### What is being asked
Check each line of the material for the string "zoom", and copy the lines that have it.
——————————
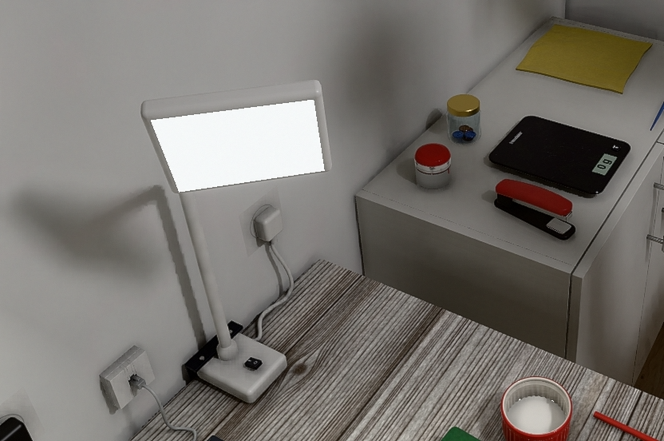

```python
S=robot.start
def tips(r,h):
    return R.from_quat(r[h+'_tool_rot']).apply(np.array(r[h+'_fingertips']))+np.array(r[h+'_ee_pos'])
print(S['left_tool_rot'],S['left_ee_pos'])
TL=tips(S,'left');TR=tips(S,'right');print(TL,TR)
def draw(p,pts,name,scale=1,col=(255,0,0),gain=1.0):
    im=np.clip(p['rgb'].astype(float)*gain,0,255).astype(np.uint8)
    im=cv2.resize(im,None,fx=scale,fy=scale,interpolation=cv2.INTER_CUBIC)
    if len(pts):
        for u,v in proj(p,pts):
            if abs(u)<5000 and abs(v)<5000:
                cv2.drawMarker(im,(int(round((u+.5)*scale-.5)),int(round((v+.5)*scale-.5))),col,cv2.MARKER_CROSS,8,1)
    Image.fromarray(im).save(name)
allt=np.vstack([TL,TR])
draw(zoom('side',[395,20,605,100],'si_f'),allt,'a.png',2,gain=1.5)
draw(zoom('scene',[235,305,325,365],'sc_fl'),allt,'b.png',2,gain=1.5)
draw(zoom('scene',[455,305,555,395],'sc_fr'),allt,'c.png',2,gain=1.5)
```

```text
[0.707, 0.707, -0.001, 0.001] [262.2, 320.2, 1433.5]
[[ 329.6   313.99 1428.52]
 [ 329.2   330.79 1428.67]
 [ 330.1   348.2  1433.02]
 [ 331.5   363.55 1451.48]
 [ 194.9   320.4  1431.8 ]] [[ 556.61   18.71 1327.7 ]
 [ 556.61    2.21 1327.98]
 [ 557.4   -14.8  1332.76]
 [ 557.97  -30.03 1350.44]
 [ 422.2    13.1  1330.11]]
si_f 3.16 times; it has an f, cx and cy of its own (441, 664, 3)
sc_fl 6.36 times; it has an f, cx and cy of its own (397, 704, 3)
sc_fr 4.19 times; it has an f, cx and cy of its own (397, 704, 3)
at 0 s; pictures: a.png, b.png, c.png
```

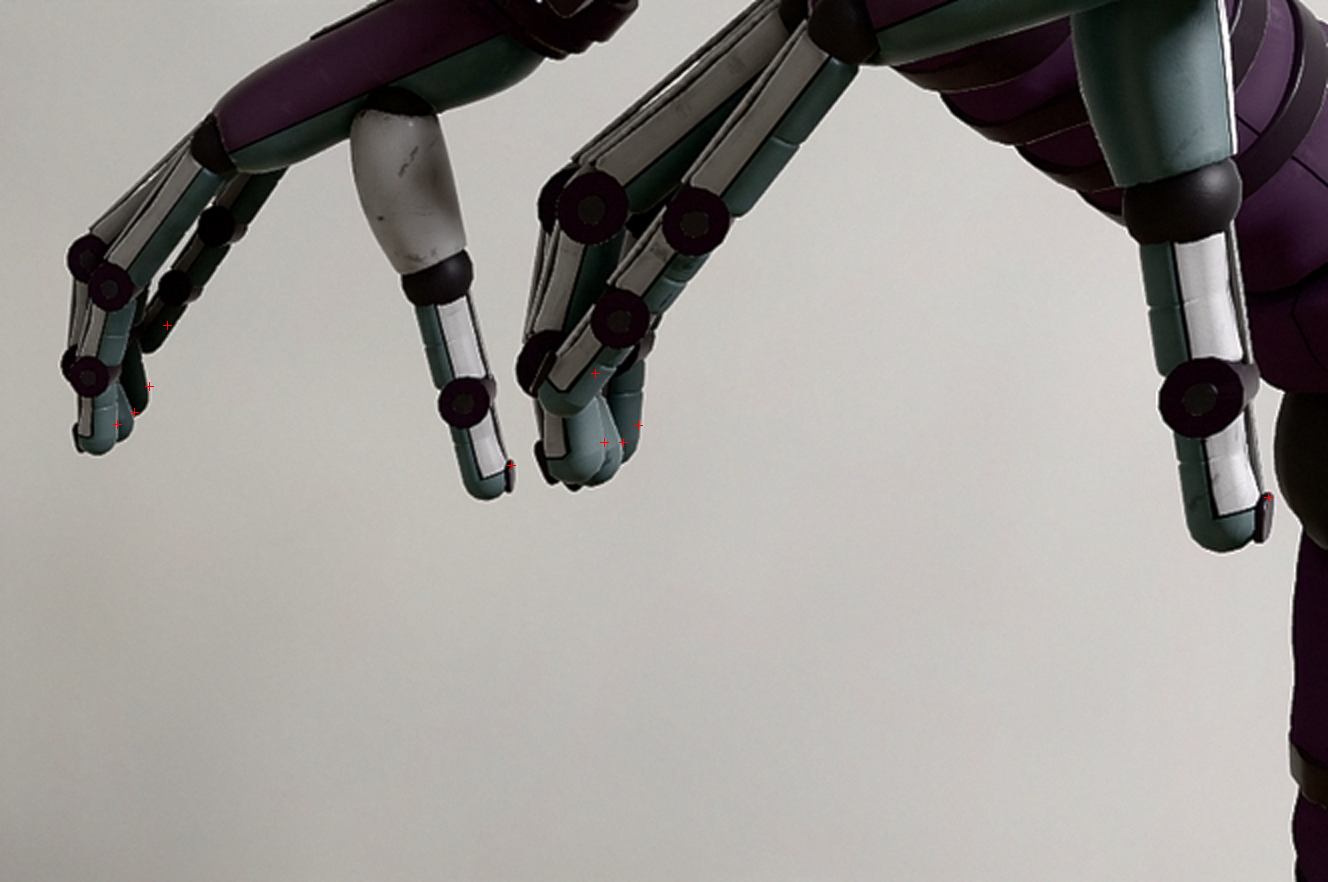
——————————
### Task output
draw(zoom('side',[395,20,605,100],'si_f'),allt,'a.png',2,gain=1.5)
draw(zoom('scene',[235,305,325,365],'sc_fl'),allt,'b.png',2,gain=1.5)
draw(zoom('scene',[455,305,555,395],'sc_fr'),allt,'c.png',2,gain=1.5)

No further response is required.